SYDNEY: Andrew Johnson, is still CEO of the unsettled Australian Computer Society, six weeks after he was asked to resign, Graeme Philipson has reported for ITWire.
“His abrupt departure was only temporary. He announced he was leaving on LinkedIn and changed his profile, but now he is back as CEO, on LinkedIn and in person, after a short ‘holiday’,” says Philipson.
He quotes unnamed sources from within ACS as saying that that the society’s new president Ian Oppermann had demanded Johnson’s resignation, but that Johnson had been asked to return by the ACS management committee, “where he has many allies”.
ACS has been in turmoil since it lost a court case brought against it last December, in which the judge overturned the results of a vote in October 2019 to change the organisation from a membership-based society to a company limited by guarantee.
The judge roundly criticised Johnson, company secretary Andrew Madry and then president Yohan Ramasundara for irregularities in the calling and conduct of the meeting and the vote on the structural changes.

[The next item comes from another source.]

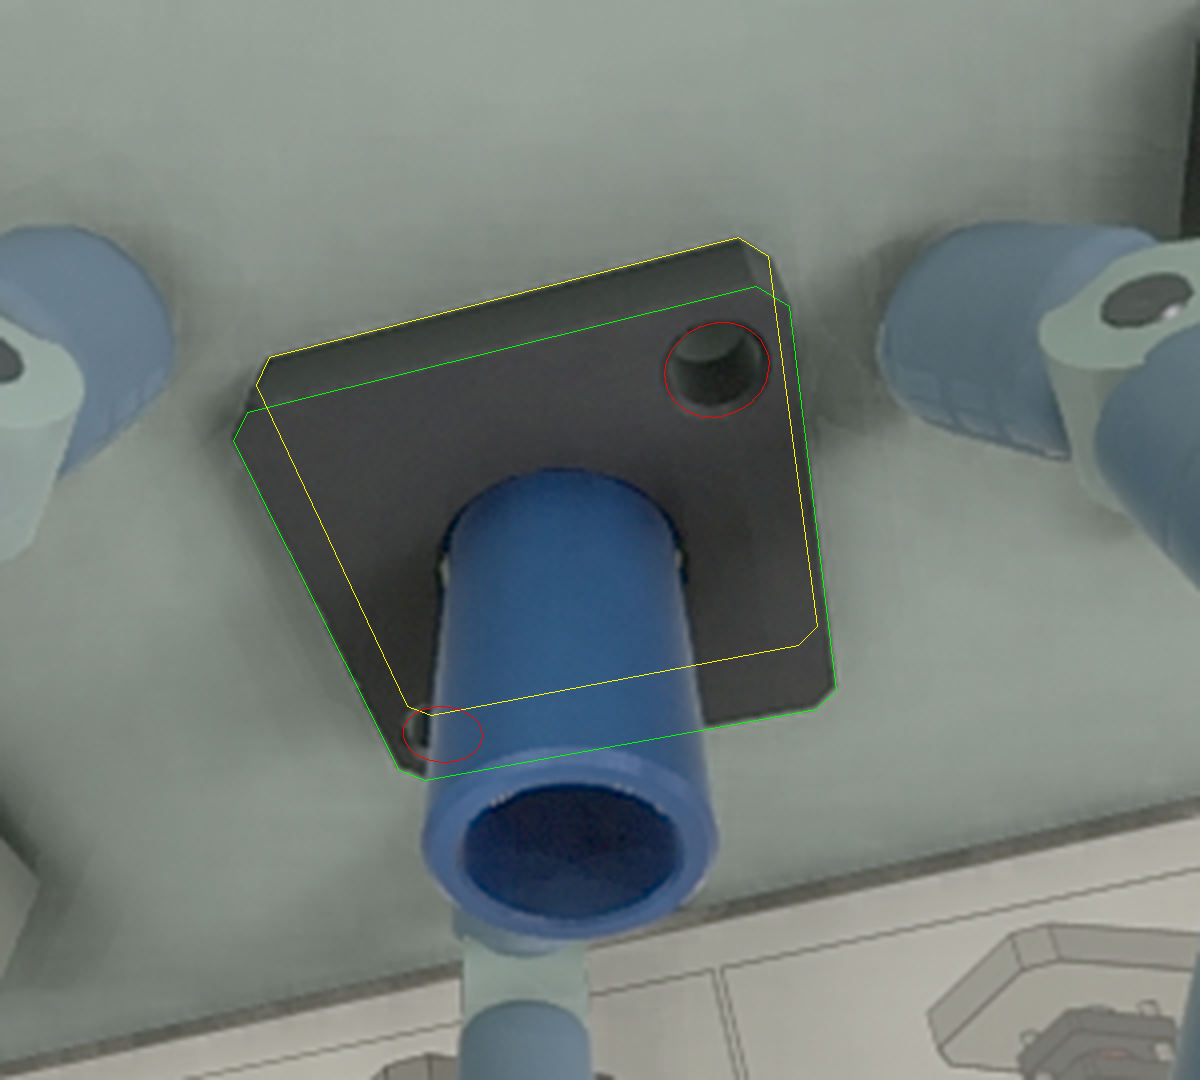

The judge found that they had stacked the meeting with supporters by not publicising it correctly, and then invalidated an opponent’s vote on a technicality when the result threatened to go against them. ACS was ordered to pay the costs of the group of members who had taken them to court, and also had to pay its own substantial legal fees. The total cost to the ACS has been estimated at more than half a million dollars, though the leadership has refused to disclose the exact amount.